昭和62年(1987年)に金峯山寺で修業し、平成11年(1999年)に満行したの。
2003年には仙台市に慈眼寺を建立したよ。
この2人は大峰山・大峰千日回峰行を満行した後には、断食・断水・不眠・不臥を9日間続ける「四無行」も達成しているんだ。

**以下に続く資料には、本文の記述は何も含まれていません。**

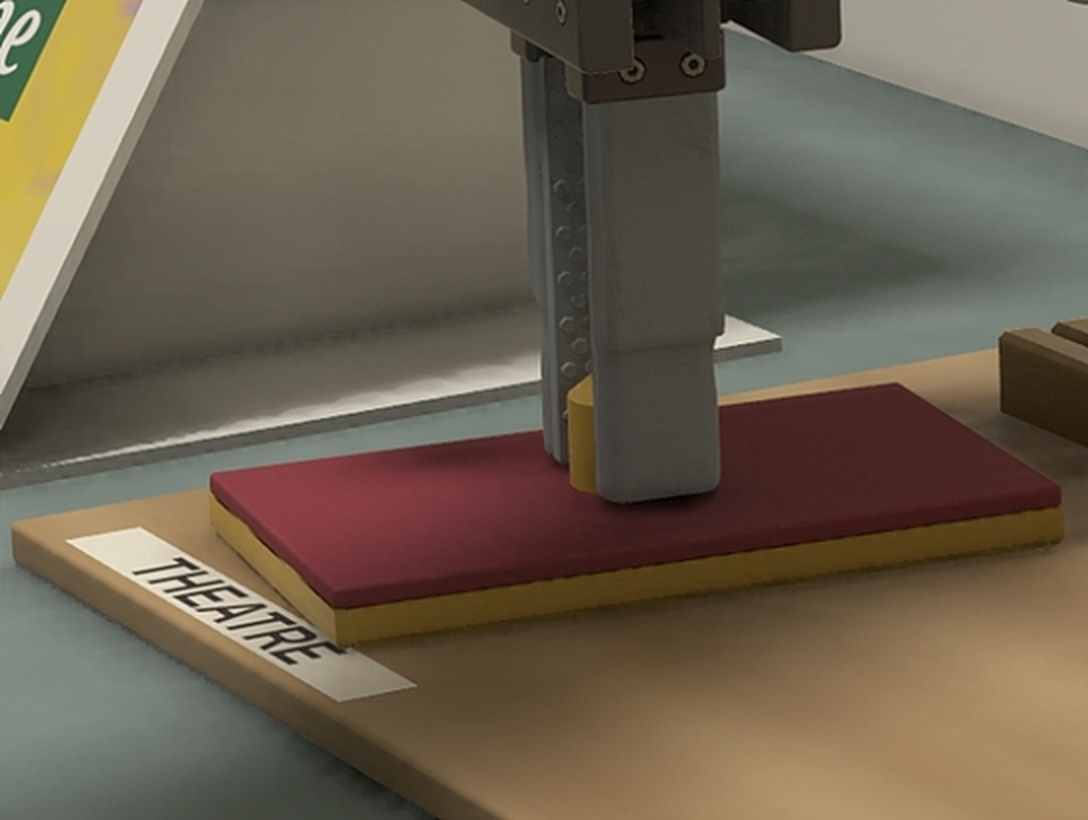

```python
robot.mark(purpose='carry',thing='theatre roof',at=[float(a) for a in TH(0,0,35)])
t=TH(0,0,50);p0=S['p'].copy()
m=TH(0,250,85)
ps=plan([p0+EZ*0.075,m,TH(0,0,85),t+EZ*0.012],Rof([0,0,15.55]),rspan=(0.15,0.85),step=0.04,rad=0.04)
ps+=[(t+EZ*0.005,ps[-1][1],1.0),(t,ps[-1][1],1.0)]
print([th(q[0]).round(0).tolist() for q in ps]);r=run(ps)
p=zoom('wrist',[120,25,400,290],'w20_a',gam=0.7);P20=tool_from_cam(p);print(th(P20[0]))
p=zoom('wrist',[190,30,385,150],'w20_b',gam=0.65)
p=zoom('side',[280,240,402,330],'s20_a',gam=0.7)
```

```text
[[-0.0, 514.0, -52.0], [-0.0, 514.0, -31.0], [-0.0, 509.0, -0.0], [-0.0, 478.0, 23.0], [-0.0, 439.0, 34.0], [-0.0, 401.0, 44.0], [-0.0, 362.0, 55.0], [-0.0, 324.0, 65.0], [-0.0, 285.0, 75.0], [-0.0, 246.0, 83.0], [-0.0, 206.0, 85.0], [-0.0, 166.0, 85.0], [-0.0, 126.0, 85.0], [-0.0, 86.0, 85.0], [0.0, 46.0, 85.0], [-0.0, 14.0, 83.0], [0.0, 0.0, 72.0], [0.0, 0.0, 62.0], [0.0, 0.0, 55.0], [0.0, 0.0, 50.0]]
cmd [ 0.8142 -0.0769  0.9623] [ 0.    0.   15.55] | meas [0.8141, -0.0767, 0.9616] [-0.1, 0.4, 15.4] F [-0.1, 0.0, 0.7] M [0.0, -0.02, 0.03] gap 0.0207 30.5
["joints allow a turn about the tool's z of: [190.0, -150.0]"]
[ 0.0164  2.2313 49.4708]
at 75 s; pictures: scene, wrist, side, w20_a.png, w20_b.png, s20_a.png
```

この四無行は心身ともに厳しい大峰山・大峰千日回峰行を達成したからこそ臨める行とされているよ。


金峯山寺 from google
【金峯山寺の見どころを徹底解説】
金峯山寺の境内に国宝・世界遺産指定の蔵王堂などたくさんの見どころがあるんだ。
ここでは金峯山寺の見どころスポットをまとめてみよう。
<蔵王堂(国宝・世界遺産)>
金峯山寺の本堂にあたるのが国宝に指定されている「蔵王堂」だよ。
堂内には本尊である金剛蔵王大権現三体のほか、たくさんの尊像を安置しているよ。
蔵王堂は世界遺産の中隔遺産にも指定されているんだ。
単層裳階付き入母屋造り檜皮葺きで、高さは34m、横幅・奥行きともに36mの豪壮な建造物なの。

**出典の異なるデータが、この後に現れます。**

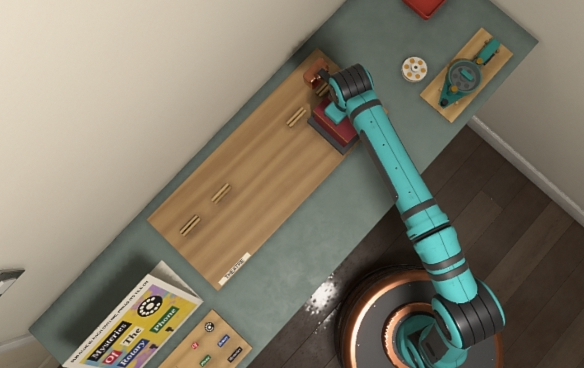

木造古建築としては、東大寺大仏殿に次ぐ大きさを誇っているよ。
蔵王堂は白鳳年間に役行者が創建されたと伝えられているの。
平安時代から焼失・再建を繰り返し、現在の建物は天正20年(1592年)頃に豊臣秀吉によって再建されたもの。
その内部には日本最大のお厨子もあるよ。

<御本尊・金剛蔵王大権現三体>
本尊・金剛蔵王大権現三体は秘仏で、普段は見ることができないんだ。
本尊は高さ約7mもあり、全身は美しい青色で髪は赤く逆立ち、目を黄金に輝かせるその姿は圧倒的だよ。
金剛蔵王大権現は釈迦如来(中央)、千手観音(右側)、弥勒菩薩(左側)に姿を変えているの。

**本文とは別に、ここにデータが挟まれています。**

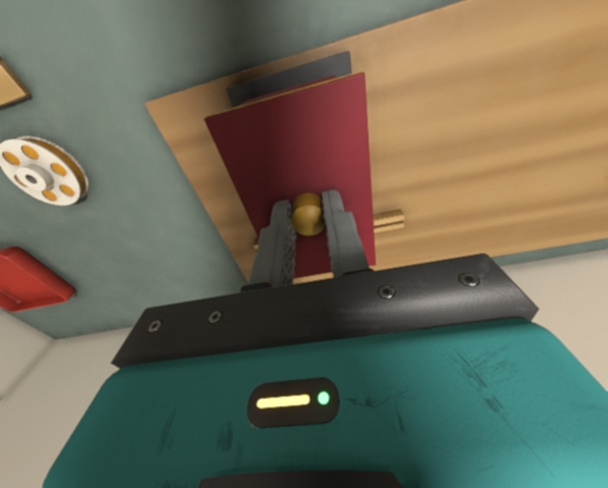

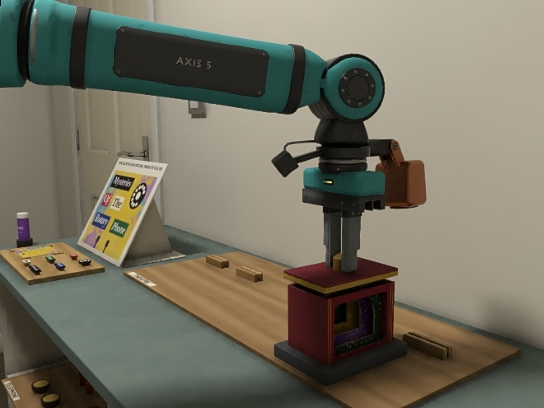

金剛蔵王大権現三体は特別公開時(1年に2回)のみ見学が可能なんだ。
修験道の開祖・役行者が金峯山で修行し、仏の出現を強く願った時に蔵王権現の姿を感じ取ったと言われているの。
そのため修験道の本尊として崇められているよ。
金峯山寺の金剛蔵王大権現三体は高さが約7mもあることから「日本最大の秘仏」と呼ばれることもあるんだ。
<仁王門(国宝・世界遺産)>
国宝指定で世界遺産の中核資産に登録されている「仁王門」は城郭を思わせる巨大な石垣の上に建つ重層入母屋造り本瓦葺き。
棟の高さは20.3mもあり、日本屈指の山門だよ。
本堂が南を正面としているのに対して、仁王門は北が正門になるの。
京阪神をはじめ北側から吉野大峯に入峰する人々をお迎えする門でもあるんだ。
仁王門の左右には高さ5mを超える仁王像(重要文化財指定)が安置されているよ。
奈良東大寺南大門の仁王像に次ぐ巨像なんだ。
阿形像は延元3年(1339年)、吽形像は延元4年(1340年)に南都の大仏師・康成によって造立されたもの。
両像ともに重要文化財に指定されているよ。
仁王門は南北朝時代に建立されたと言われており、平成30年から大修理に着手したんだ。
<二天門跡>
二天門とはかつて蔵王堂の南に南面して建っていた門のこと。
この二天門は大峯から出峰してきた行者を迎えるための門だったの。
元弘3年(1333年)、鎌倉幕府が攻め寄せたとき、村上義光が大塔宮護良親王の身代わりとなって、二天門で切腹したという伝説が残されているよ。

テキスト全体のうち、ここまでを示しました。